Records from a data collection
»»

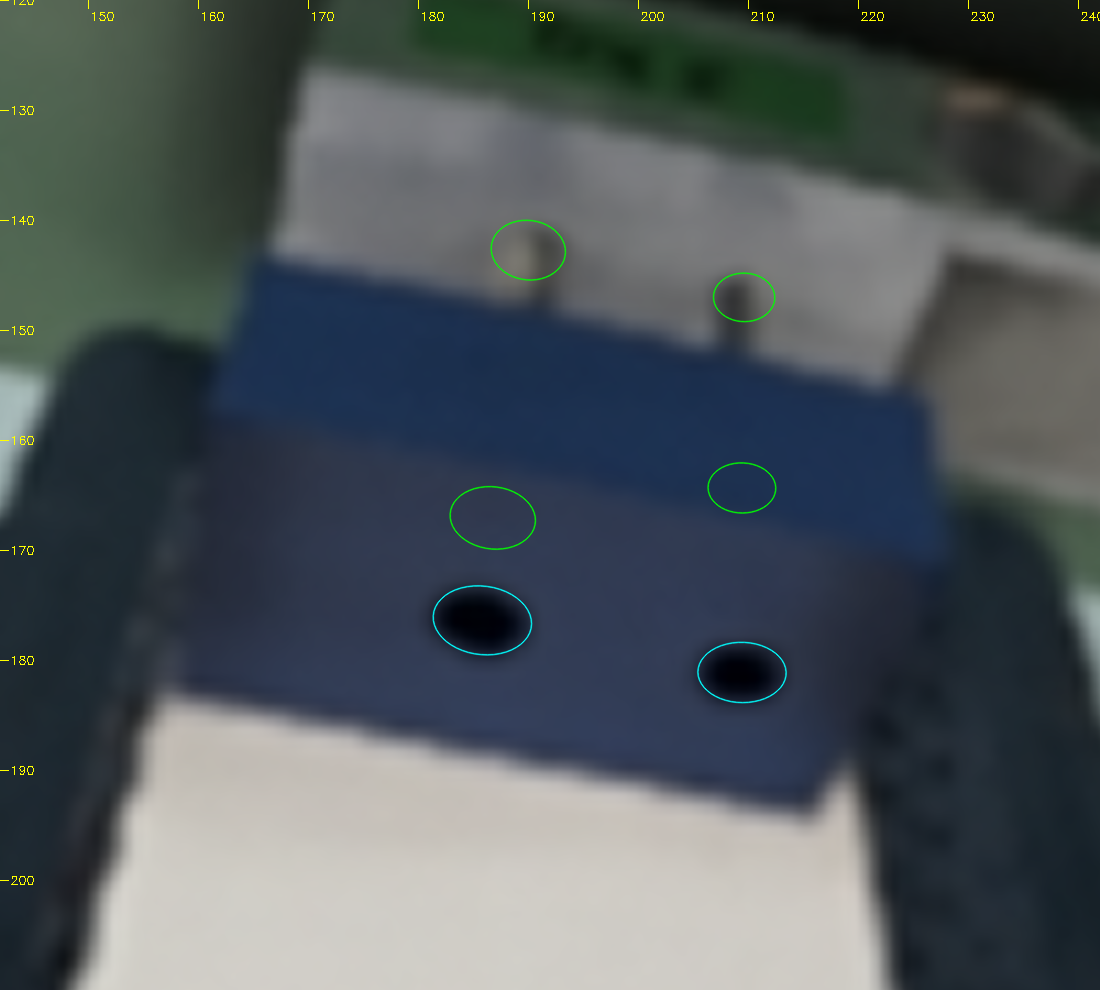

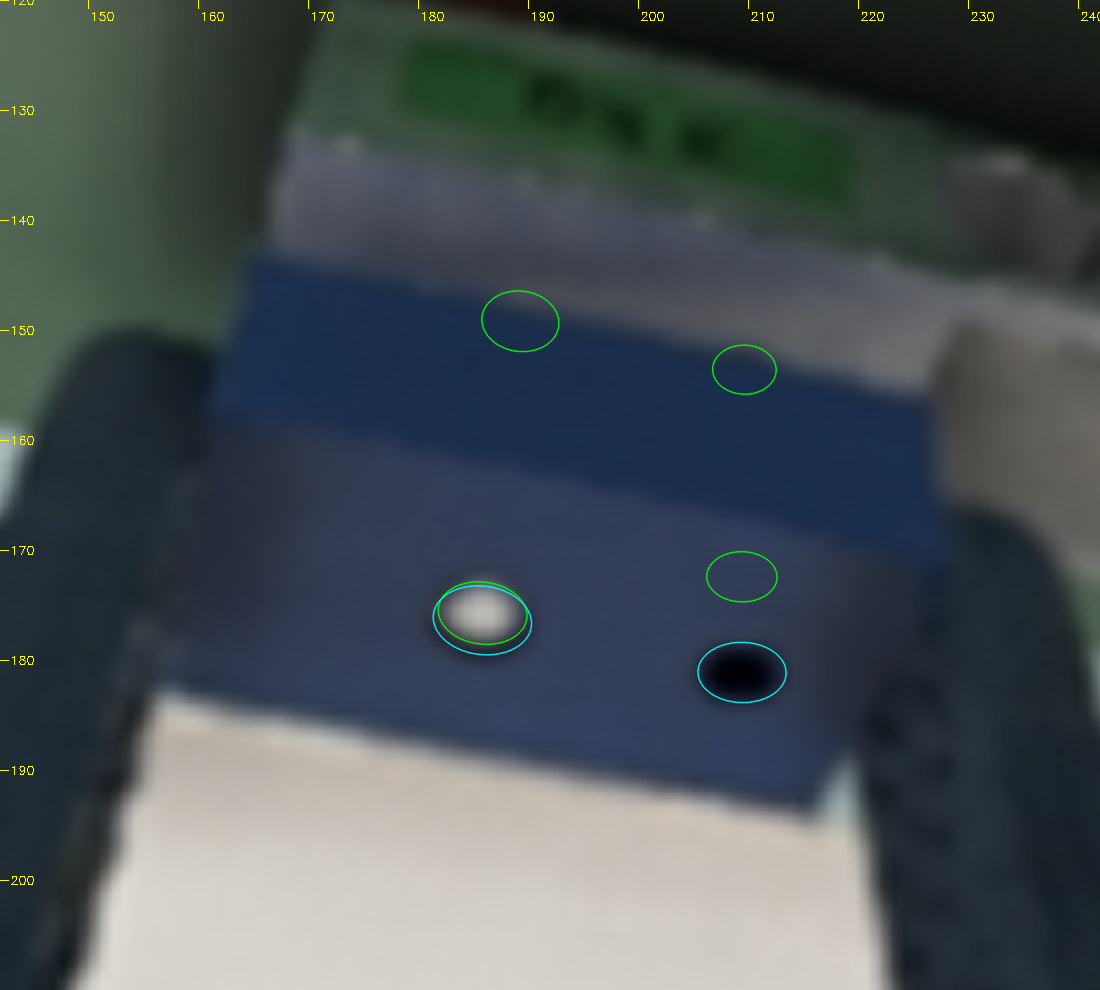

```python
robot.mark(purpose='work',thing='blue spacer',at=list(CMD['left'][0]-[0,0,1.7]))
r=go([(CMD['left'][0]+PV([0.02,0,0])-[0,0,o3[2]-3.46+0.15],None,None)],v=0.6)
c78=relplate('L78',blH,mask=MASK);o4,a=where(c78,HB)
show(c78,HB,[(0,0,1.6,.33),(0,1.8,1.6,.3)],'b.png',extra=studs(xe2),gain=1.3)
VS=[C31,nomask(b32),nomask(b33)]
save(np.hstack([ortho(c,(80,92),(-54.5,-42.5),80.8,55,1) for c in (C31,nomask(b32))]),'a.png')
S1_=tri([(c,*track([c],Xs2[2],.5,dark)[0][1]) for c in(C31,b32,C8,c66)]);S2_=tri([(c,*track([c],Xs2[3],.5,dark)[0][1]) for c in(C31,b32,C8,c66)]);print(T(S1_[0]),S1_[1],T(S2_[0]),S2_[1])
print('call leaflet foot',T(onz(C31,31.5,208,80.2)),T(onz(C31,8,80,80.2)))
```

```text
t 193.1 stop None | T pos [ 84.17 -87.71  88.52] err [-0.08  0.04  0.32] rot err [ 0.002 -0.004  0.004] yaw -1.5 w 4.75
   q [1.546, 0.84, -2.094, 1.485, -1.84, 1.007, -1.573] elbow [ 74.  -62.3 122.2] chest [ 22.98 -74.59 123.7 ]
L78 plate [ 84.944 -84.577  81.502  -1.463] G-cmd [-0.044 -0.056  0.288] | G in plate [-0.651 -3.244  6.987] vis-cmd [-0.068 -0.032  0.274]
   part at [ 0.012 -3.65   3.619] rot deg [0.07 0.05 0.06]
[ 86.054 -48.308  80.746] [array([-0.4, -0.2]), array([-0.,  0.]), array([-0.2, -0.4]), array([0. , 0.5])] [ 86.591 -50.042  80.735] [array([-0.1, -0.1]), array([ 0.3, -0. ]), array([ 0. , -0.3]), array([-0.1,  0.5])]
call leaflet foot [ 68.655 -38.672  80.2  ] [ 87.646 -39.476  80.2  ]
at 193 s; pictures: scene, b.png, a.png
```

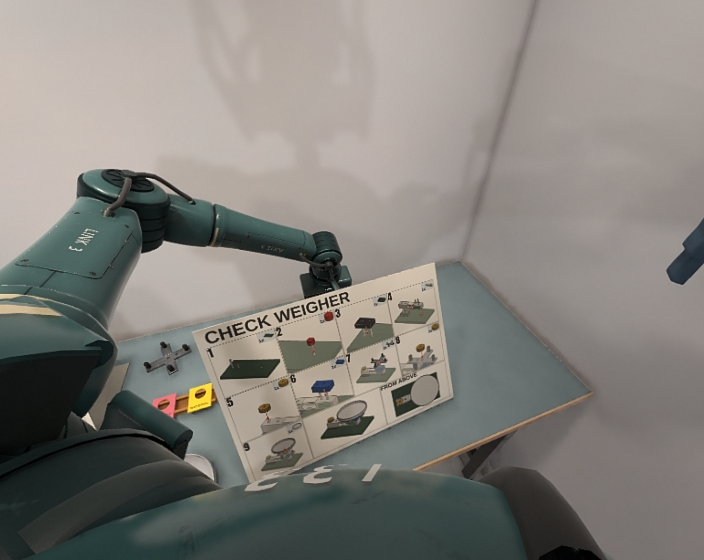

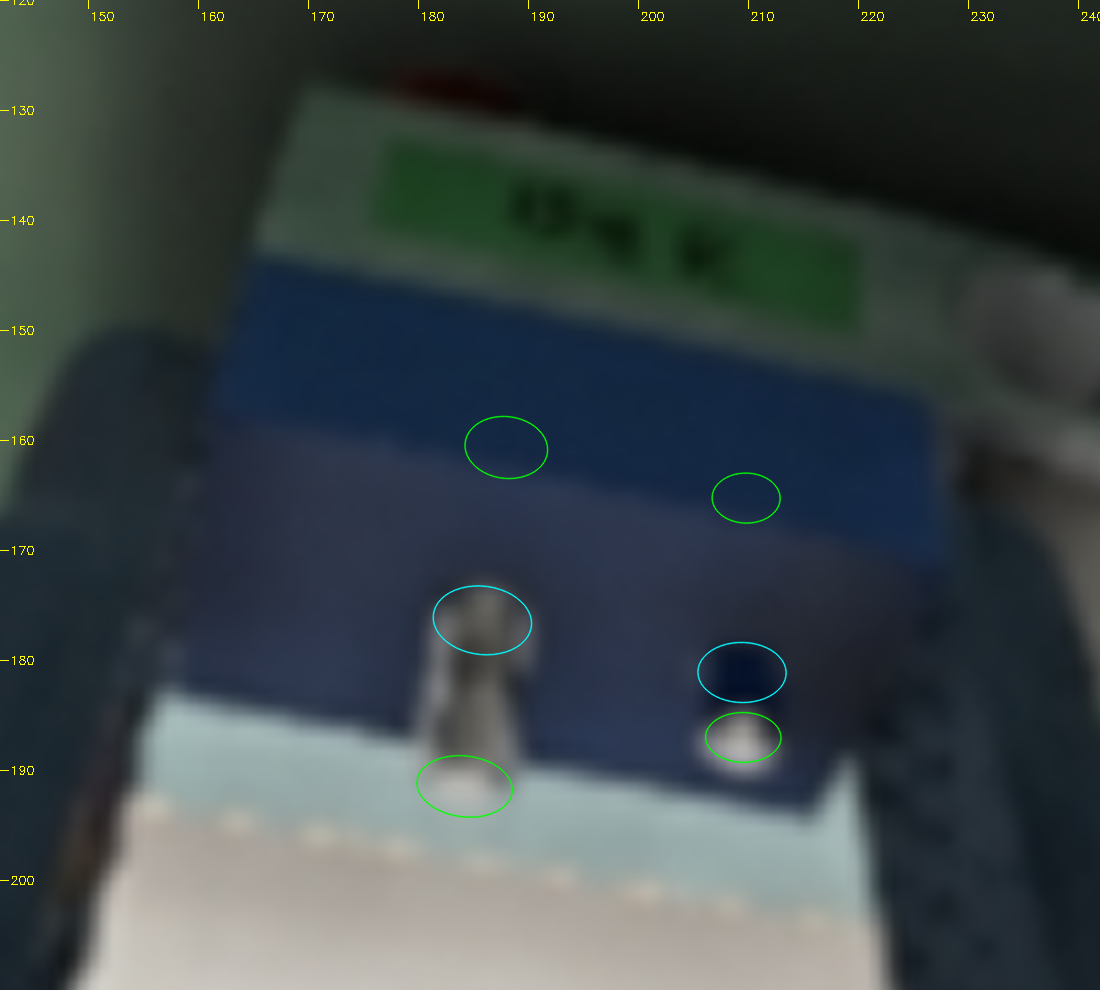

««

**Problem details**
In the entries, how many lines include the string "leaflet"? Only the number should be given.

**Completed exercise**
2